Приведённый ознакомительный фрагмент книги Благочестие и память предоставлен нашим книжным партнёром — компанией ЛитРес.

Купить и скачать полную версию книги в форматах FB2, ePub, MOBI, TXT, HTML, RTF и других

© Дмитрий Будюкин, 2021

ISBN 978-5-0053-9725-6

Создано в интеллектуальной издательской системе Ridero

Введение

Память об умерших и их поминовение (коммеморация) является важной составляющей культурной памяти. Трансляция памяти формирует межпоколенные и групповые социальные связи; родовая и групповая память является источником престижа и важнейшим фактором легитимации статуса элиты. В христианской традиции главным, а изначально и единственным институтом, организующим и осуществляющим коммеморативные практики, является Церковь.

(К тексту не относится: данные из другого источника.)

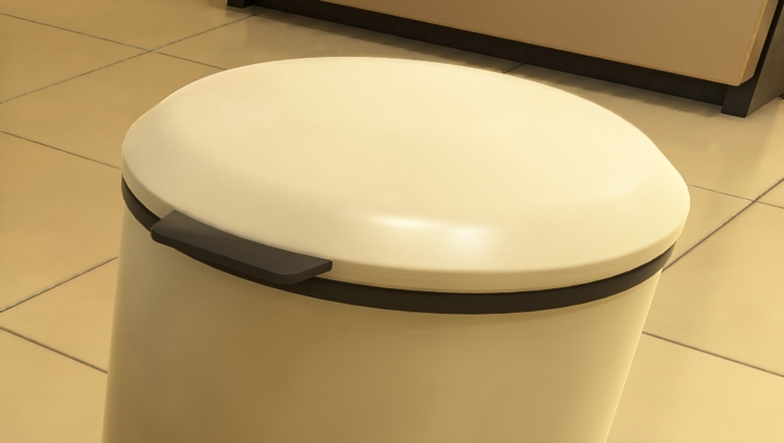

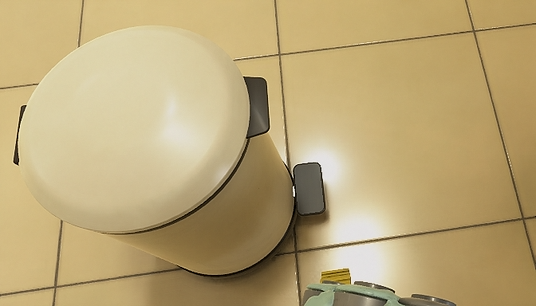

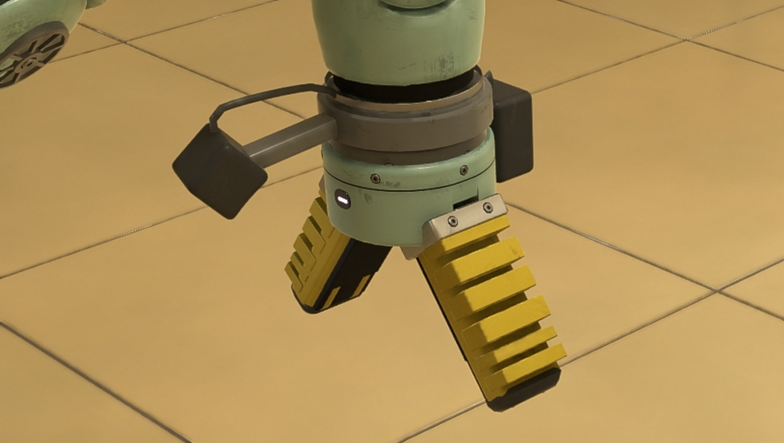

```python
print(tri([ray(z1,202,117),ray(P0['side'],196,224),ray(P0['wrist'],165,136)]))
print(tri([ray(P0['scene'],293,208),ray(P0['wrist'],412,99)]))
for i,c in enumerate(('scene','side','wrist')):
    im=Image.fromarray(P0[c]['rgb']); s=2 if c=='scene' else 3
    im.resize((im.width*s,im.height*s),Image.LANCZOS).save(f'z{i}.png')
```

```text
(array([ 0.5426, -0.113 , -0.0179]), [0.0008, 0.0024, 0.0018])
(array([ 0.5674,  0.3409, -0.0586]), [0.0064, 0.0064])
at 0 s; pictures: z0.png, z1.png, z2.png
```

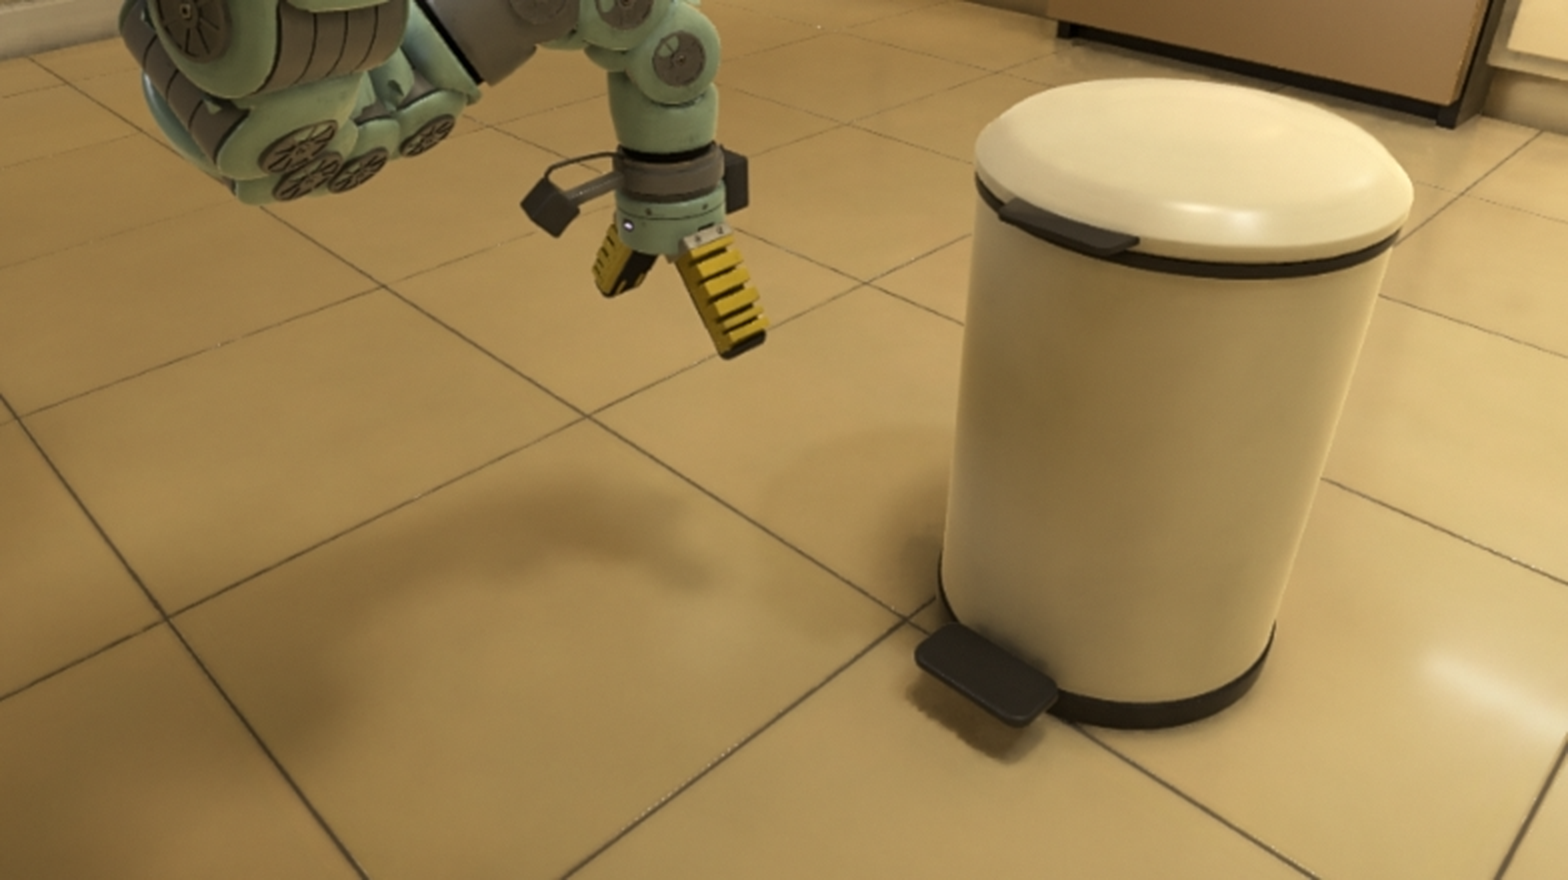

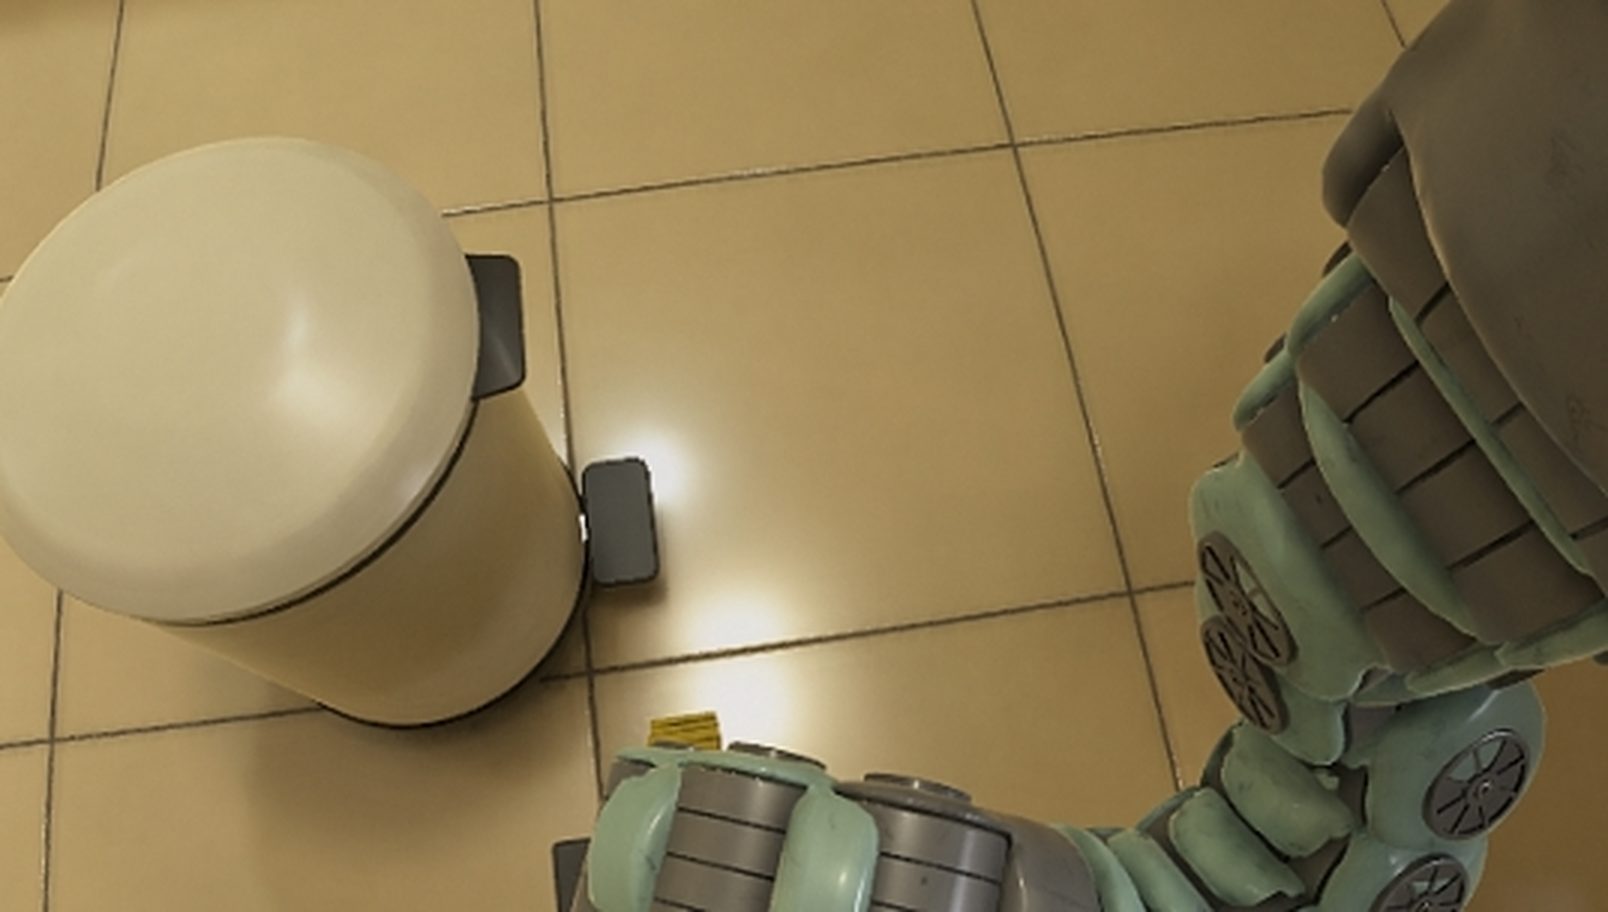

Изучение memoria, понимаемой как связанный с коллективной памятью социальный феномен, утверждение сообщества живых и мертвых на религиозной основе поминовения мертвых живыми, получило значительное развитие в работах основателя этого научного направления О. Г. Эксле и его последователей1. Данное направление исследований, являющееся одним из разделов интеллектуальной истории, существует в рамках общей теории социальной памяти, основанной на философских трудах П. Рикёра и Г. Г. Гадамера, разработка которой связана в первую очередь с именами М. Хальбвакса, Я. и А. Ассманов и П. Нора2.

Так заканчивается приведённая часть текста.